What is the "fault"?
In 5.10.y "mt7615_init_tx_queues() returns 0 regardless of how final mt7615_init_tx_queue() performs. If mt7615_init_tx_queue() fails (due to memory issues, for instance), parent function will still erroneously return 0."
And how can memory issues actually be triggered in a real system? Is this a fake problem or something you can validate and verify works properly?

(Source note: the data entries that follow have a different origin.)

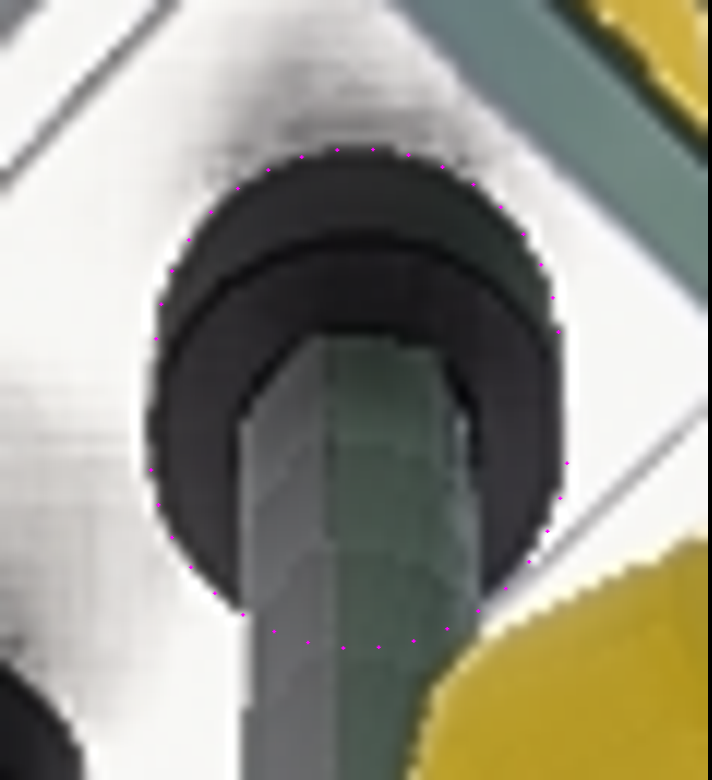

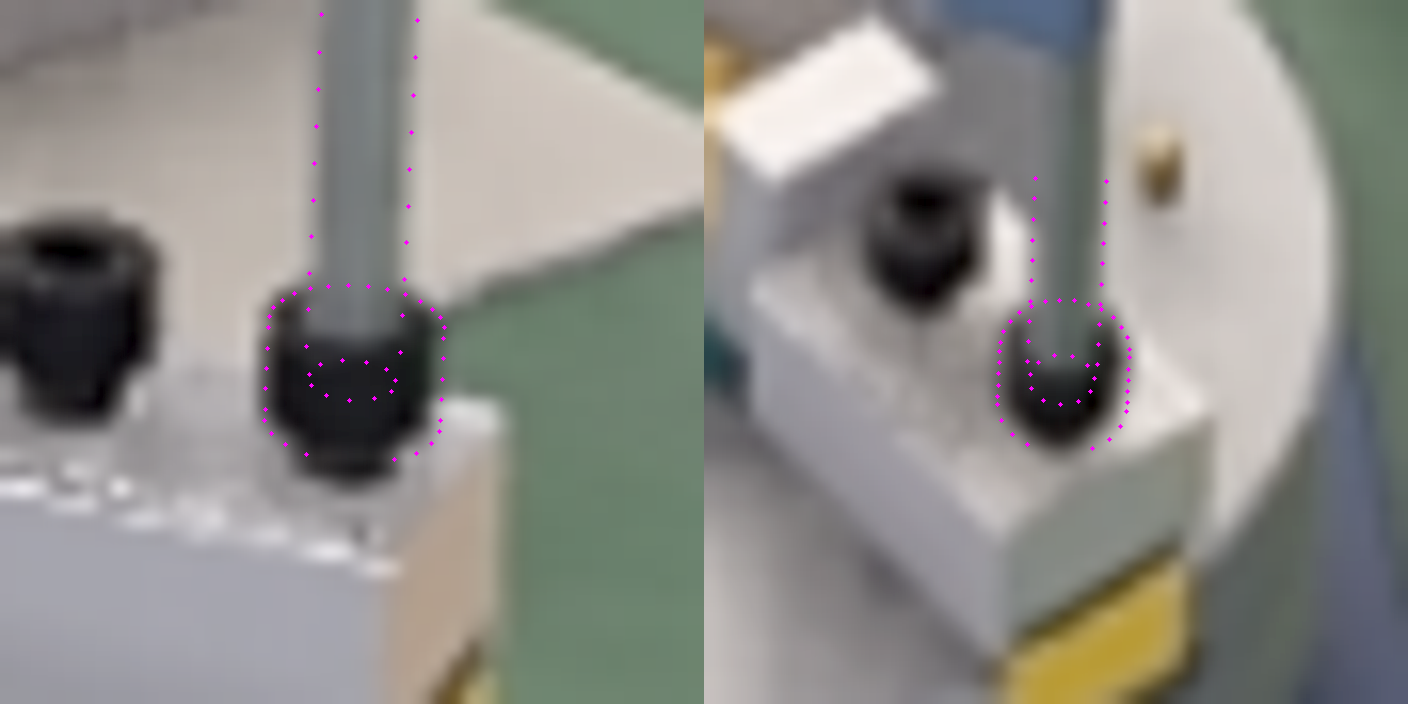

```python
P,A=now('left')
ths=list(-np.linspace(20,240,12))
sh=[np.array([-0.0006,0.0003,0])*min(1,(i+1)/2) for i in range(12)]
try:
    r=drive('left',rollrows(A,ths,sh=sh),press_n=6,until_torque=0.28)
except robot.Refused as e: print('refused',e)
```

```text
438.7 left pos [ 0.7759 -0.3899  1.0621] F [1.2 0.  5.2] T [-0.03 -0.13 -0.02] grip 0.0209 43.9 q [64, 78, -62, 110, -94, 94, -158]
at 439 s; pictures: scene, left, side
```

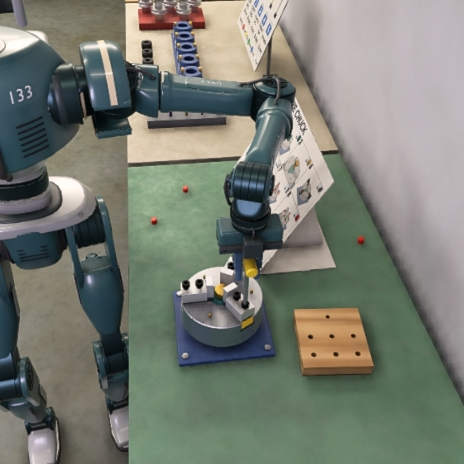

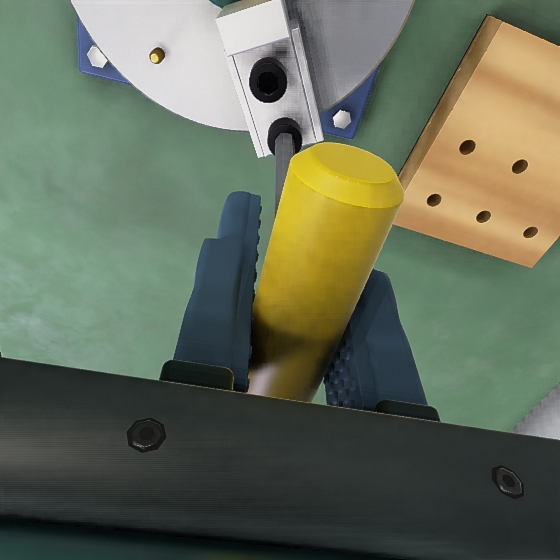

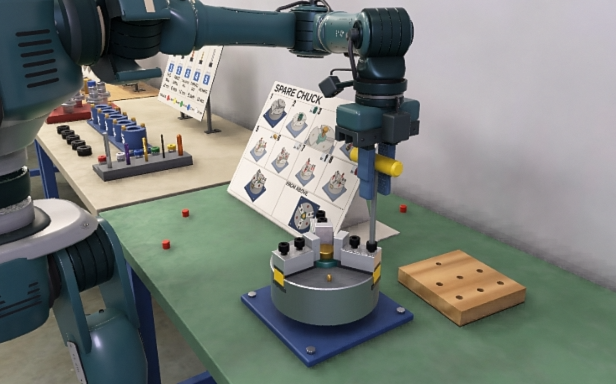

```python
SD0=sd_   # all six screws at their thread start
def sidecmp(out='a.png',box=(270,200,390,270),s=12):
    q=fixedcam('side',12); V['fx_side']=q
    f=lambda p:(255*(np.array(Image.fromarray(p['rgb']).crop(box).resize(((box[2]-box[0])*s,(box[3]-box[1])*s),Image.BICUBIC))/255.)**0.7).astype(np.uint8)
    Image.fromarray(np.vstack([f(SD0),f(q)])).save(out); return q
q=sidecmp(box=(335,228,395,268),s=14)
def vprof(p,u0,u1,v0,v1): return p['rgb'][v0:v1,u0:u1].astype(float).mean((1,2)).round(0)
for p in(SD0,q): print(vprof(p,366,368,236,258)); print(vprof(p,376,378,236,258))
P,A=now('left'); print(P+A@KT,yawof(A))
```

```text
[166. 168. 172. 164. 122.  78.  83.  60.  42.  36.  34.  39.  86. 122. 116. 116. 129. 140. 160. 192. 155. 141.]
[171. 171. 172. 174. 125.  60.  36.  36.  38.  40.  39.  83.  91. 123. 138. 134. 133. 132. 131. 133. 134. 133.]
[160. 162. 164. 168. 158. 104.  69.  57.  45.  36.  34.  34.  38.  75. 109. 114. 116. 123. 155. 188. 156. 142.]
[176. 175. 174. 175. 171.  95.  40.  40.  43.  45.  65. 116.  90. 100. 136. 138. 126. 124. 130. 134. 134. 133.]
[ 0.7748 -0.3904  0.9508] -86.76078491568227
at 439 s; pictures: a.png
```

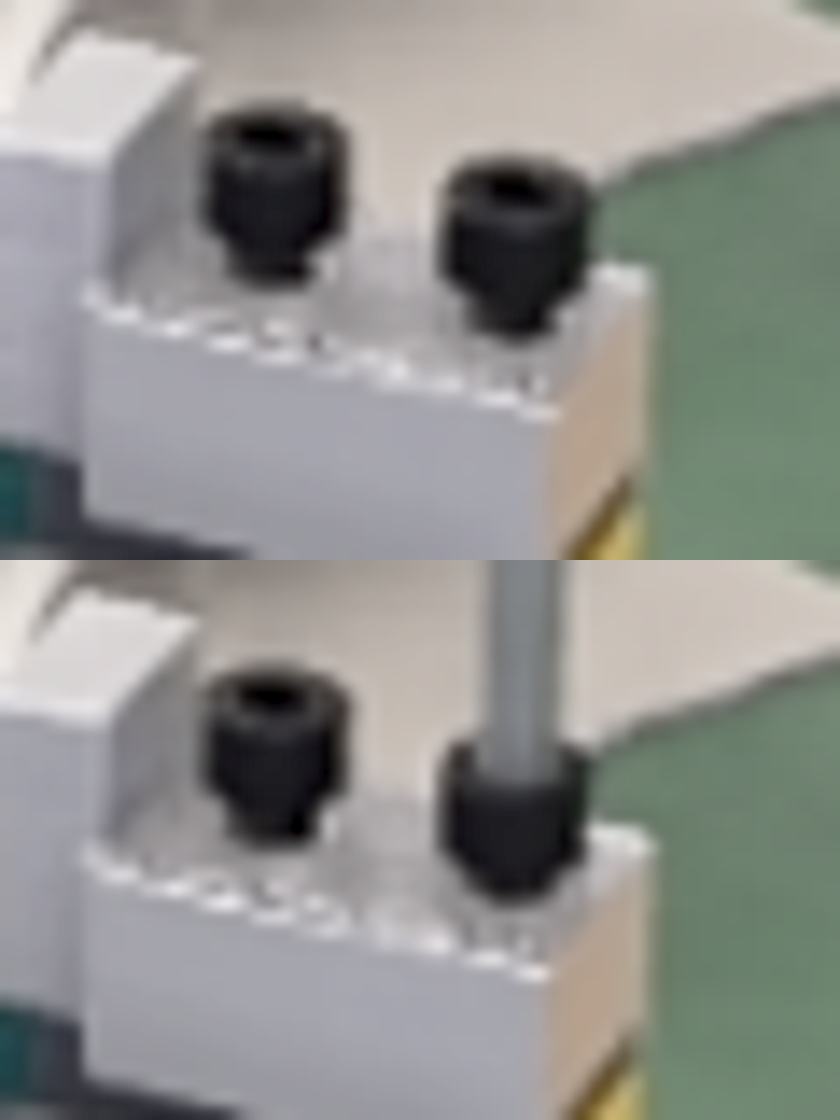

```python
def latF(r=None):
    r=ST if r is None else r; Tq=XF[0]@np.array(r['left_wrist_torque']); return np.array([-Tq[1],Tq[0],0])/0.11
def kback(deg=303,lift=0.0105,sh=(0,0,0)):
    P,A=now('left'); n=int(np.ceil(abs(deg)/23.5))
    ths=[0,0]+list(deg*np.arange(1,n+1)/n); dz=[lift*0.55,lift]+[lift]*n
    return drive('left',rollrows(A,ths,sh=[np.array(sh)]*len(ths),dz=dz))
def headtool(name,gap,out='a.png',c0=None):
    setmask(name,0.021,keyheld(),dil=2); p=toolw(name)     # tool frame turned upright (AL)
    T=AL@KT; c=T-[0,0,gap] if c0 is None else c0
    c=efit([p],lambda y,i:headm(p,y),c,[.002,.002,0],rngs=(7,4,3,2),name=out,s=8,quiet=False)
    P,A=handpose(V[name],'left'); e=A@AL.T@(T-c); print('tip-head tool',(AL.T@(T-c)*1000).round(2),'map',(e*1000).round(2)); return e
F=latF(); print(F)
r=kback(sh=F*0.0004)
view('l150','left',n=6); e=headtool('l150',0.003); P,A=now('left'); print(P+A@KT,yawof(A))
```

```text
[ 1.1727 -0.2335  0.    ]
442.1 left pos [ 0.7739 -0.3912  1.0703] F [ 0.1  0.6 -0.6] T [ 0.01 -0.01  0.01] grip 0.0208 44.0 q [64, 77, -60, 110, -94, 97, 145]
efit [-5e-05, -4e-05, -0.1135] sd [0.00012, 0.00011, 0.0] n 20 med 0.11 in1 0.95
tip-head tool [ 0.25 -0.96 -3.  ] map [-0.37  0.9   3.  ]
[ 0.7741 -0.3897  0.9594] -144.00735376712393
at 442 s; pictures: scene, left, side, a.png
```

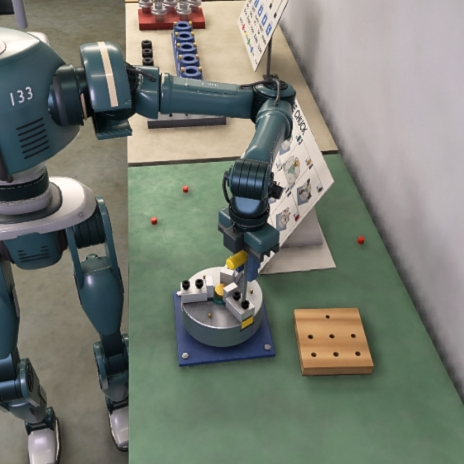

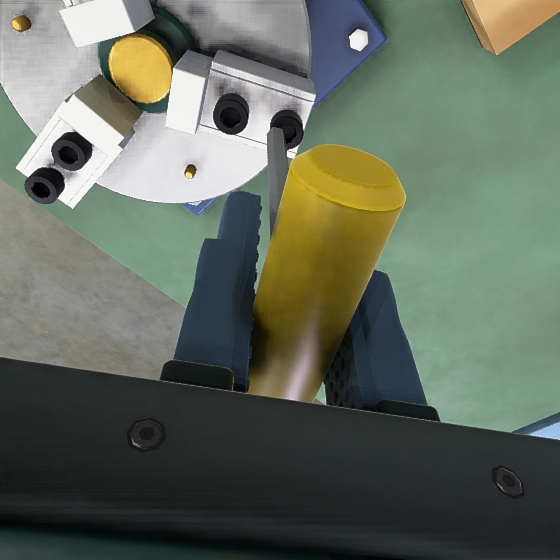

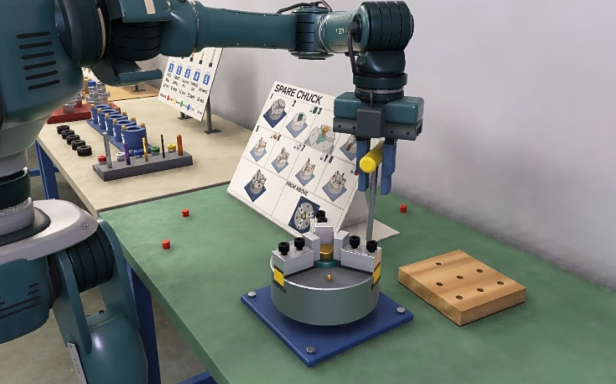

Don't worry about fake issues for stable backports please.
thanks,
greg k-h
mt7615_init_tx_queue() calls devm_kzalloc() (which can throw -ENOMEM) and mt76_queue_alloc() (which can also fail). It's hard for me to gauge how probable these failures can be. But I feel like at the very least it's a logical sanity check.
@@ -82,7 +82,7 @@ mt7615_init_tx_queues(struct mt7615_dev *dev) ret = mt7615_init_tx_queue(dev, MT_TXQ_MCU, MT7615_TXQ_MCU, MT7615_TX_MCU_RING_SIZE); return 0;
There is no special reason for mt7615_init_tx_queues() to ignore last 'ret'. If last mt7615_init_tx_queue(), so should mt7615_init_tx_queues(). And upstream patch (b671da33d1c5973f90f098ff66a91953691df582) addresses this as well. If you feel differently, I will of course back down.